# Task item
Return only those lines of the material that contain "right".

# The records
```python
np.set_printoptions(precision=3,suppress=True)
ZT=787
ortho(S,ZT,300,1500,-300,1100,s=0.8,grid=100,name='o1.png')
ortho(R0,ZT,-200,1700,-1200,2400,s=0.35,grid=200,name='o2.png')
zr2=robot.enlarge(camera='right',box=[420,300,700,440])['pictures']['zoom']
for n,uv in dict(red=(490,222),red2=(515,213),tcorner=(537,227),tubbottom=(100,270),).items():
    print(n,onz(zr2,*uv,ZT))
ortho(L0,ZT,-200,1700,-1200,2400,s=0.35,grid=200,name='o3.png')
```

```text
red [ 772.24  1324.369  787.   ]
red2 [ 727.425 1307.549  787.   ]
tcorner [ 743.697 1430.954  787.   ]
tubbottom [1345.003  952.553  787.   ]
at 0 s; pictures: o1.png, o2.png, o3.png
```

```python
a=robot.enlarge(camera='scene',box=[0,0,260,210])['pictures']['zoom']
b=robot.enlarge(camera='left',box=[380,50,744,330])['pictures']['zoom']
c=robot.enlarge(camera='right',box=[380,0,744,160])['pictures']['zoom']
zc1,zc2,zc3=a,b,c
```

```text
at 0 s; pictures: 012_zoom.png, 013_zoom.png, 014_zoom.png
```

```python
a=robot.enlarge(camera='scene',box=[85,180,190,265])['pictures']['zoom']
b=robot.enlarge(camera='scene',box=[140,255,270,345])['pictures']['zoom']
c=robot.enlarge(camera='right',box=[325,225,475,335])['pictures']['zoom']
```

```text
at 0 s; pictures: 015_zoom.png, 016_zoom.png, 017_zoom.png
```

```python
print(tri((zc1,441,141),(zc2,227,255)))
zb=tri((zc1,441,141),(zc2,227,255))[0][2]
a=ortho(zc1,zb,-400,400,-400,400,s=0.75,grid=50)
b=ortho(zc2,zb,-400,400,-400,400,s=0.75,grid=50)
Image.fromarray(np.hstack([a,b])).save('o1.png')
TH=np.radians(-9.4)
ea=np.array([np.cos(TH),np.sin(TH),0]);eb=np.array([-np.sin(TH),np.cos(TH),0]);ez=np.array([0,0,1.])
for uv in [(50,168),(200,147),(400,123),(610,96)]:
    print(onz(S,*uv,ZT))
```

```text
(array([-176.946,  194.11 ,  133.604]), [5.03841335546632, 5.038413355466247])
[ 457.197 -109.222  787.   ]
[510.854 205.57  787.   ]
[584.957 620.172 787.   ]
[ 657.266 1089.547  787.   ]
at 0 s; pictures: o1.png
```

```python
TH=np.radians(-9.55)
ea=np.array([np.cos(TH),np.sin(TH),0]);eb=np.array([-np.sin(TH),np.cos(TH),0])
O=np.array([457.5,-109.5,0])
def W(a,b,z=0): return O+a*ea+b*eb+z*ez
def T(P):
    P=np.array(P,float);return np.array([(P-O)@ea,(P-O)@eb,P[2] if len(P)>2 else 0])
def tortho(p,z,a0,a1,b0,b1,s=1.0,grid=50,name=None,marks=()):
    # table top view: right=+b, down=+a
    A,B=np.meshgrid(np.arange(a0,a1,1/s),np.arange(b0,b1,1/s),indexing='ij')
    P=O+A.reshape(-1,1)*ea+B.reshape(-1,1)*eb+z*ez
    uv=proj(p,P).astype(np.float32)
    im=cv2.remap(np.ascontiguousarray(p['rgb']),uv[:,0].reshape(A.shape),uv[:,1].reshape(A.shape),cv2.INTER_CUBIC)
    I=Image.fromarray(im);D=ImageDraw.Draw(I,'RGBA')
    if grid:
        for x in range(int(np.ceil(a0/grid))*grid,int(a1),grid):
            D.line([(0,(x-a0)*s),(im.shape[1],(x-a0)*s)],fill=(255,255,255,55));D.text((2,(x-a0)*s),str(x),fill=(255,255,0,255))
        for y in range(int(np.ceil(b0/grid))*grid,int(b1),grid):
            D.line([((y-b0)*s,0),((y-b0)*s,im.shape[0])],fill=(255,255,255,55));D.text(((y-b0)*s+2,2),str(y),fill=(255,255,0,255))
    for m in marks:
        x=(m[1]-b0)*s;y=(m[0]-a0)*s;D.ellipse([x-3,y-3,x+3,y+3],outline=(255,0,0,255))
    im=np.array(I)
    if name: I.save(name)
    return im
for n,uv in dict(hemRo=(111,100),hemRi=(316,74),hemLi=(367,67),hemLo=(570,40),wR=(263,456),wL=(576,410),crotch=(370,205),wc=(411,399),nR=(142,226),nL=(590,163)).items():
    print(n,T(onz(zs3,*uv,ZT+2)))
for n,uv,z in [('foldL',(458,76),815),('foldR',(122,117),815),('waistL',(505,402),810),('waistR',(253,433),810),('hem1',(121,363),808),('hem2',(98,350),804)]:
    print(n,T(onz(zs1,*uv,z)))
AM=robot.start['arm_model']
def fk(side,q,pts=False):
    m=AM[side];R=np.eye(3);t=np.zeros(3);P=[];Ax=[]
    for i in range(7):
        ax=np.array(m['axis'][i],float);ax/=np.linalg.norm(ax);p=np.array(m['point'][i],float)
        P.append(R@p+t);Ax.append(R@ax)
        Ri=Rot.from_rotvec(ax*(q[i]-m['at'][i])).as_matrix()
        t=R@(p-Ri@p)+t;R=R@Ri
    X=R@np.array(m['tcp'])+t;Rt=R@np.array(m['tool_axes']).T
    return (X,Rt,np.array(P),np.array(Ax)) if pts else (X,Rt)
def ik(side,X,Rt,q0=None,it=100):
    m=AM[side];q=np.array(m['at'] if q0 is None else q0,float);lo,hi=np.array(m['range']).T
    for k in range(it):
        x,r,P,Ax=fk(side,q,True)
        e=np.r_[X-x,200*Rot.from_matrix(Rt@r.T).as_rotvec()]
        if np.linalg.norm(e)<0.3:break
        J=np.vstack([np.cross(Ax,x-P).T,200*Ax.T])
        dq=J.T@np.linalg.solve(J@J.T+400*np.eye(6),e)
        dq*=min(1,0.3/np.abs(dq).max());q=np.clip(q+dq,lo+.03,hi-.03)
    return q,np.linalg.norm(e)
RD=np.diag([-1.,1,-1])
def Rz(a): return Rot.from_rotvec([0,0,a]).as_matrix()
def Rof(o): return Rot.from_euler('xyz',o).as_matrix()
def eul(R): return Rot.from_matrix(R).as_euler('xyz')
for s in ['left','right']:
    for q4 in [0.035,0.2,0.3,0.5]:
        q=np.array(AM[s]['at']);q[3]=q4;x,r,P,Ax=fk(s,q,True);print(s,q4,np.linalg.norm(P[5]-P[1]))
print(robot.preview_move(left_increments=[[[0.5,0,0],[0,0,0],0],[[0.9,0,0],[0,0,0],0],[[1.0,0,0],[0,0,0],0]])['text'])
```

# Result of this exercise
zr2=robot.enlarge(camera='right',box=[420,300,700,440])['pictures']['zoom']
c=robot.enlarge(camera='right',box=[380,0,744,160])['pictures']['zoom']
c=robot.enlarge(camera='right',box=[325,225,475,335])['pictures']['zoom']
    # table top view: right=+b, down=+a
for s in ['left','right']:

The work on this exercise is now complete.